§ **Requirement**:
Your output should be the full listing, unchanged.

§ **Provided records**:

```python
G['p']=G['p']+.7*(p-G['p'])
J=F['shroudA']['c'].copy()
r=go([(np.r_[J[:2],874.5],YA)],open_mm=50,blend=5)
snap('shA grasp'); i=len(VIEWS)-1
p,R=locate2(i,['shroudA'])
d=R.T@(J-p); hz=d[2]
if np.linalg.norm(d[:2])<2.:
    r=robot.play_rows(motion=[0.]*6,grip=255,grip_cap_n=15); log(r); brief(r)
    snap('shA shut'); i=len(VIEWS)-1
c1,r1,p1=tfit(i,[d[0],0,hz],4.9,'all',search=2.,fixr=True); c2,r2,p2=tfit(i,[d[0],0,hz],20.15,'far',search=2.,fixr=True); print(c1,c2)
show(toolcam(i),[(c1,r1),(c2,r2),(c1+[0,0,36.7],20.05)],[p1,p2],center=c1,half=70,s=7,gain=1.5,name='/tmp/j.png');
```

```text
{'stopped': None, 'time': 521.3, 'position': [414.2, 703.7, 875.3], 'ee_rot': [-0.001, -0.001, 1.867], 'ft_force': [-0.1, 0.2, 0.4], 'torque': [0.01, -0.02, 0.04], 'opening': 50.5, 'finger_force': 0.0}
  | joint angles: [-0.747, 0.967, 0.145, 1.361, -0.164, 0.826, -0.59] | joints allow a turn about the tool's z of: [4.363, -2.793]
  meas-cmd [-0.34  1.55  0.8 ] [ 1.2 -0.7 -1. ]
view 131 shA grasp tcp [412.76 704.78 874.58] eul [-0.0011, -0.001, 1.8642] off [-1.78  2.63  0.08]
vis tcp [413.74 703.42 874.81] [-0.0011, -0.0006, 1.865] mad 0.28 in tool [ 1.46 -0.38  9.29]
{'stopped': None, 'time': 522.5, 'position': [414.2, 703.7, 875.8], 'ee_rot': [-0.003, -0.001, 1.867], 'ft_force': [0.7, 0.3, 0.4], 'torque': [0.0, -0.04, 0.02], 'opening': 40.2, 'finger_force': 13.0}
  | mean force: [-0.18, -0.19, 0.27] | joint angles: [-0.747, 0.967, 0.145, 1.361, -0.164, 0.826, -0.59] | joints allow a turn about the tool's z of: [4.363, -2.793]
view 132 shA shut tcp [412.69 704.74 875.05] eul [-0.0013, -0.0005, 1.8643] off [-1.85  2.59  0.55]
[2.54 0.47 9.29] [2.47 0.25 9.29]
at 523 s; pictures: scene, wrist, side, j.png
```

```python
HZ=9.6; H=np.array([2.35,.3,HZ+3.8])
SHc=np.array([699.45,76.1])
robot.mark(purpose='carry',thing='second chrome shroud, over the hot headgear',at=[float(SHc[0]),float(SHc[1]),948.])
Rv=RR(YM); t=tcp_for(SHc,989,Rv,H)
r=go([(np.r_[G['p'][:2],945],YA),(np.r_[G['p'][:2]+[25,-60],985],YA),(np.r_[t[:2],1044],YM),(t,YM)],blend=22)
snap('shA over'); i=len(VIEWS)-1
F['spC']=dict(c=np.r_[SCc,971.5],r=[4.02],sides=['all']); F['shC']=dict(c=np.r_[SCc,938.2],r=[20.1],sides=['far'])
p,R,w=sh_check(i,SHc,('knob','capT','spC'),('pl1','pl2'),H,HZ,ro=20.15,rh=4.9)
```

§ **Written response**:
```python
G['p']=G['p']+.7*(p-G['p'])
J=F['shroudA']['c'].copy()
r=go([(np.r_[J[:2],874.5],YA)],open_mm=50,blend=5)
snap('shA grasp'); i=len(VIEWS)-1
p,R=locate2(i,['shroudA'])
d=R.T@(J-p); hz=d[2]
if np.linalg.norm(d[:2])<2.:
    r=robot.play_rows(motion=[0.]*6,grip=255,grip_cap_n=15); log(r); brief(r)
    snap('shA shut'); i=len(VIEWS)-1
c1,r1,p1=tfit(i,[d[0],0,hz],4.9,'all',search=2.,fixr=True); c2,r2,p2=tfit(i,[d[0],0,hz],20.15,'far',search=2.,fixr=True); print(c1,c2)
show(toolcam(i),[(c1,r1),(c2,r2),(c1+[0,0,36.7],20.05)],[p1,p2],center=c1,half=70,s=7,gain=1.5,name='/tmp/j.png');
```

```text
{'stopped': None, 'time': 521.3, 'position': [414.2, 703.7, 875.3], 'ee_rot': [-0.001, -0.001, 1.867], 'ft_force': [-0.1, 0.2, 0.4], 'torque': [0.01, -0.02, 0.04], 'opening': 50.5, 'finger_force': 0.0}
  | joint angles: [-0.747, 0.967, 0.145, 1.361, -0.164, 0.826, -0.59] | joints allow a turn about the tool's z of: [4.363, -2.793]
  meas-cmd [-0.34  1.55  0.8 ] [ 1.2 -0.7 -1. ]
view 131 shA grasp tcp [412.76 704.78 874.58] eul [-0.0011, -0.001, 1.8642] off [-1.78  2.63  0.08]
vis tcp [413.74 703.42 874.81] [-0.0011, -0.0006, 1.865] mad 0.28 in tool [ 1.46 -0.38  9.29]
{'stopped': None, 'time': 522.5, 'position': [414.2, 703.7, 875.8], 'ee_rot': [-0.003, -0.001, 1.867], 'ft_force': [0.7, 0.3, 0.4], 'torque': [0.0, -0.04, 0.02], 'opening': 40.2, 'finger_force': 13.0}
  | mean force: [-0.18, -0.19, 0.27] | joint angles: [-0.747, 0.967, 0.145, 1.361, -0.164, 0.826, -0.59] | joints allow a turn about the tool's z of: [4.363, -2.793]
view 132 shA shut tcp [412.69 704.74 875.05] eul [-0.0013, -0.0005, 1.8643] off [-1.85  2.59  0.55]
[2.54 0.47 9.29] [2.47 0.25 9.29]
at 523 s; pictures: scene, wrist, side, j.png
```

```python
HZ=9.6; H=np.array([2.35,.3,HZ+3.8])
SHc=np.array([699.45,76.1])
robot.mark(purpose='carry',thing='second chrome shroud, over the hot headgear',at=[float(SHc[0]),float(SHc[1]),948.])
Rv=RR(YM); t=tcp_for(SHc,989,Rv,H)
r=go([(np.r_[G['p'][:2],945],YA),(np.r_[G['p'][:2]+[25,-60],985],YA),(np.r_[t[:2],1044],YM),(t,YM)],blend=22)
snap('shA over'); i=len(VIEWS)-1
F['spC']=dict(c=np.r_[SCc,971.5],r=[4.02],sides=['all']); F['shC']=dict(c=np.r_[SCc,938.2],r=[20.1],sides=['far'])
p,R,w=sh_check(i,SHc,('knob','capT','spC'),('pl1','pl2'),H,HZ,ro=20.15,rh=4.9)
```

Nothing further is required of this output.